In a recent article for Law360, Thompson LLP founding partner Ben Thompson examines the bankruptcy of Saks Fifth Avenue following its acquisition of Neiman Marcus, using the transaction as a case study to explore a broader shift in today’s M&A environment: capital structure discipline is once again driving deal outcomes.
In “Saks’ Post-M&A Bankruptcy Illustrates Current Market Risks,” Thompson explains how sophisticated investors, strategic capital partnerships, and anticipated commercial synergies cannot override the legal and financial mechanics that govern recoveries in distress. When liquidity tightens, outcomes are determined not by strategic intent, but by capital hierarchy, intercreditor dynamics, and the enforceability of contractual rights.

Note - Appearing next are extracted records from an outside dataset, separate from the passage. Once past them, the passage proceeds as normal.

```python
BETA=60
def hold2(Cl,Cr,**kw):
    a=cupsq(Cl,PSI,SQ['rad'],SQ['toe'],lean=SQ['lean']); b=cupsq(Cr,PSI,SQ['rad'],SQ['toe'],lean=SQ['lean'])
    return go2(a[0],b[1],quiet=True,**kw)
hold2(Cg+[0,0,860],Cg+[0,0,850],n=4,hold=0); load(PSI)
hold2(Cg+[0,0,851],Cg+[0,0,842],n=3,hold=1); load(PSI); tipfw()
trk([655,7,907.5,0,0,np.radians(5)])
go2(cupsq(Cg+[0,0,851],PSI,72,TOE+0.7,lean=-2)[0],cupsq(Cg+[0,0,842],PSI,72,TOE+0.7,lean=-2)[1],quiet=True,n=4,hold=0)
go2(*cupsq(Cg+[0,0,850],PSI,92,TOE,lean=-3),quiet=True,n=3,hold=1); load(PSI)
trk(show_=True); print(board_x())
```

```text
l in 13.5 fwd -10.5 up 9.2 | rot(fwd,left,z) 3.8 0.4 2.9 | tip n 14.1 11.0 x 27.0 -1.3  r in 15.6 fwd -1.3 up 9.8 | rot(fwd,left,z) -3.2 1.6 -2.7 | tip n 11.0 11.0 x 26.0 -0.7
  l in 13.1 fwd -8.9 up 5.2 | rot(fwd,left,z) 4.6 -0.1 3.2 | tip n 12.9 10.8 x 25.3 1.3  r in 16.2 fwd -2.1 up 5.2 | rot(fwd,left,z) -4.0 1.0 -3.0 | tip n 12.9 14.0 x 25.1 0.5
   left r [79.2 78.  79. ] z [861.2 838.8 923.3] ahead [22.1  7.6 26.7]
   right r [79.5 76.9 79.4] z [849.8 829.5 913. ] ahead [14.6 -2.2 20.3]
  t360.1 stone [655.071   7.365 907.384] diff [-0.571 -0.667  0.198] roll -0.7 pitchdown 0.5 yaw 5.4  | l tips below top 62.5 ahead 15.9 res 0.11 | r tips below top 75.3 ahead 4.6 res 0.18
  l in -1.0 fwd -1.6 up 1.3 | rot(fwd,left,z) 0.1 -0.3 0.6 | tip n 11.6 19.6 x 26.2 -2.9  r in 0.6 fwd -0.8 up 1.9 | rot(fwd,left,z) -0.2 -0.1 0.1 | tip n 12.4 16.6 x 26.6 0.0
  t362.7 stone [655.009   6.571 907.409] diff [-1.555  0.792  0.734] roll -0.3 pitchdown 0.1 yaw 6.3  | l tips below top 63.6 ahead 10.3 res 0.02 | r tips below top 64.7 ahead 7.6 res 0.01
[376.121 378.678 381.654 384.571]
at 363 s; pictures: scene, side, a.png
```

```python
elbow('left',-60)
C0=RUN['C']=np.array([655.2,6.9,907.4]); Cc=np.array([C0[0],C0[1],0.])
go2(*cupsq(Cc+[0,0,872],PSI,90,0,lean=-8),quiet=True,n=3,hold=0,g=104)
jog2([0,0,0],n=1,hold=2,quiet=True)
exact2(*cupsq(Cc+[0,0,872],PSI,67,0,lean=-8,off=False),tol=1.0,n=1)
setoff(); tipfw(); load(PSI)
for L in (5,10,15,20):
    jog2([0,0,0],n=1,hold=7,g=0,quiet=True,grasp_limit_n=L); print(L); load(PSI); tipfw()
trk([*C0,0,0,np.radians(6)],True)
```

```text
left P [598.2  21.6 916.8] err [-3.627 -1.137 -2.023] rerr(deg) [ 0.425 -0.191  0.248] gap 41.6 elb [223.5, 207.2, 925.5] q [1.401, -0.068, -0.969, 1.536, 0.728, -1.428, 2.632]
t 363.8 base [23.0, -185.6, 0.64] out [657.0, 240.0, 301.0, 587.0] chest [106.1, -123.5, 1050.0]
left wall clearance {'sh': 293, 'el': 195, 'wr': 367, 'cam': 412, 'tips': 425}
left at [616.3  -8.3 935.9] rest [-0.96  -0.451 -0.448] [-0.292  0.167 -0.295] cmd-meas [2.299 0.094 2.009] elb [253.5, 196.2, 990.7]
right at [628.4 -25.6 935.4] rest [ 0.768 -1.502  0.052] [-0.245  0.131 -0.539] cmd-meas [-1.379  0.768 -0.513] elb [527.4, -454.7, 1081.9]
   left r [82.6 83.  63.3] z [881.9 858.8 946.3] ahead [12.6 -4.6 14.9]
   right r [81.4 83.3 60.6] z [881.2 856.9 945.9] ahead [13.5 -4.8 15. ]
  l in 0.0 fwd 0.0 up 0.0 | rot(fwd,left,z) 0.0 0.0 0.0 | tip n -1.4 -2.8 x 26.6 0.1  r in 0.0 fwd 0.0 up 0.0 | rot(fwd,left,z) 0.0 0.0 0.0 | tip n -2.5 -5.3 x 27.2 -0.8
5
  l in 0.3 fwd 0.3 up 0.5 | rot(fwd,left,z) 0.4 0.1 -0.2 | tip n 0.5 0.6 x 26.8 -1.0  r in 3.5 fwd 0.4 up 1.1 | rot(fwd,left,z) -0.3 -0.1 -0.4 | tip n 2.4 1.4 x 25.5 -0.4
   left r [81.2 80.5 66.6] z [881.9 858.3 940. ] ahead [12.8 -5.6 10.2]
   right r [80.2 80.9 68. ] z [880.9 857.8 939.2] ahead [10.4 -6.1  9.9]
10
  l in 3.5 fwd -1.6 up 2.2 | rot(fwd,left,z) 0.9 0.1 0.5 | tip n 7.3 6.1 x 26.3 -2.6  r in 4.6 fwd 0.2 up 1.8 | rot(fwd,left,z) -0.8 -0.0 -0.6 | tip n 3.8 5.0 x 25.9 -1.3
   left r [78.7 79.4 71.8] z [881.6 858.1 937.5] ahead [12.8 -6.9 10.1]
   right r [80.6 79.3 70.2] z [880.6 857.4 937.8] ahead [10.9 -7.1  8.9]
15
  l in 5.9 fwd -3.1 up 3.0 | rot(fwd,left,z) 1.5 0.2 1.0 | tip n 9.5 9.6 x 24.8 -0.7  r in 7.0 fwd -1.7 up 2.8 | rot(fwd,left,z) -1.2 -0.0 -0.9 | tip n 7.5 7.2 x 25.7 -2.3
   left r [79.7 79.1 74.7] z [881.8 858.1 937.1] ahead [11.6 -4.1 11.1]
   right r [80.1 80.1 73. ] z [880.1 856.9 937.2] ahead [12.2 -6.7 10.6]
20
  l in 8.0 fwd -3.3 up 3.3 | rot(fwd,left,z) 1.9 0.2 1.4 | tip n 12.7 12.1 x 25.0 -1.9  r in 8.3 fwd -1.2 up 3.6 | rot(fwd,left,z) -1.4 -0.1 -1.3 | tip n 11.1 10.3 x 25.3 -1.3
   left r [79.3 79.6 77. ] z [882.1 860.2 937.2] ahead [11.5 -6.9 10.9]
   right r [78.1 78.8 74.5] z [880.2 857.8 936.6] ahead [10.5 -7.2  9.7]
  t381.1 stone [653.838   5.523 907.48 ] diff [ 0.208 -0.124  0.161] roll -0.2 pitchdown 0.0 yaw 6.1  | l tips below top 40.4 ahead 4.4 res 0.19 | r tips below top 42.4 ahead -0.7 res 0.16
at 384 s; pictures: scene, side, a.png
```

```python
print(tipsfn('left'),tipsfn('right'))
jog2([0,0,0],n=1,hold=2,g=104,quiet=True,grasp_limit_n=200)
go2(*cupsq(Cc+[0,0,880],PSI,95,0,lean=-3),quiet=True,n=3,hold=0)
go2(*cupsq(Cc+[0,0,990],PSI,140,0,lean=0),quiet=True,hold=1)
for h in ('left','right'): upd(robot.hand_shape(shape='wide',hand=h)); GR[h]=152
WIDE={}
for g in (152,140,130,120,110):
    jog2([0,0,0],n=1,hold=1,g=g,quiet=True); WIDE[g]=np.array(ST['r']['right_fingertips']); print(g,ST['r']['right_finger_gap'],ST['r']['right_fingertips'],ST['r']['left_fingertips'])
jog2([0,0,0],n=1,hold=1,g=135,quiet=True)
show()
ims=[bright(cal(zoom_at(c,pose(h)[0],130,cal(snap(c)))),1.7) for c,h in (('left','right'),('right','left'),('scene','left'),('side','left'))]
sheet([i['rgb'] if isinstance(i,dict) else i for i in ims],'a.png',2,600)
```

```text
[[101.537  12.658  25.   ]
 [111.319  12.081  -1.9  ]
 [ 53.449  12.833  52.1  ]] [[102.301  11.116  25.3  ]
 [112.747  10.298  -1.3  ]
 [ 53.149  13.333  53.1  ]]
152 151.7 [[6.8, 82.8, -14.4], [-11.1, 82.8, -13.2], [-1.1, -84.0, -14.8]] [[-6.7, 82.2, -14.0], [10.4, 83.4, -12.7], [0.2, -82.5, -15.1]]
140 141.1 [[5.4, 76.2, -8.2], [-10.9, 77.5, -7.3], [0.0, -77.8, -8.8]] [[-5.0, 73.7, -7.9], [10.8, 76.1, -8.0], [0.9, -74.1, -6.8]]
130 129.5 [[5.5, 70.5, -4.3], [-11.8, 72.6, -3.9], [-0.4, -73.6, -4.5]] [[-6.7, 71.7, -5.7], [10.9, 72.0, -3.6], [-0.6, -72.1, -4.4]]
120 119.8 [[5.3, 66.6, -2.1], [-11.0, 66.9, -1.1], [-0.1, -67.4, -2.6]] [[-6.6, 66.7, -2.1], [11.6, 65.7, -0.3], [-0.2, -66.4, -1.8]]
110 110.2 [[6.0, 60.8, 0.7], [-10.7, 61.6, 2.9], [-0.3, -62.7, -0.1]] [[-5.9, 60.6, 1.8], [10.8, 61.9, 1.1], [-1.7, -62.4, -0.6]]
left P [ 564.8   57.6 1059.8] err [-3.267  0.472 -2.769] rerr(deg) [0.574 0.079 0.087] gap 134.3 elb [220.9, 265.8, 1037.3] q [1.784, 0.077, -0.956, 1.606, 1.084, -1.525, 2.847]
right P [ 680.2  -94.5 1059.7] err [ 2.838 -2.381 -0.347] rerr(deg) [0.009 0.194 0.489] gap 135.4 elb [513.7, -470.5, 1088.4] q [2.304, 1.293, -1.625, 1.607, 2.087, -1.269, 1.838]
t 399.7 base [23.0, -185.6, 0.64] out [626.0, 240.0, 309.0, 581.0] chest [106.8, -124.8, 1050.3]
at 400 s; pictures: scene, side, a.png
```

Key themes explored in the article:
- Why strategic capital does not alter bankruptcy priority rules
- How layered commercial relationships can fracture under stress
- The risks of leverage in a tighter refinancing environment
- Why boards and sponsors are refocusing on downside modeling and covenant flexibility
- How intercreditor agreements and liquidity runway are becoming central to deal design
As Thompson notes, optimism lives in the business plan, but risk lives in the structure. In a market defined by higher financing costs and constrained credit conditions, resilience must be built into transactions at the outset.
In our work with clients, we’re seeing heightened scrutiny around leverage, covenant flexibility, and downside protections as boards and sponsors prioritize structural resilience alongside strategic growth. For companies navigating acquisitions, refinancings, or strategic investments this year, disciplined deal structure is proving just as critical as the business thesis itself.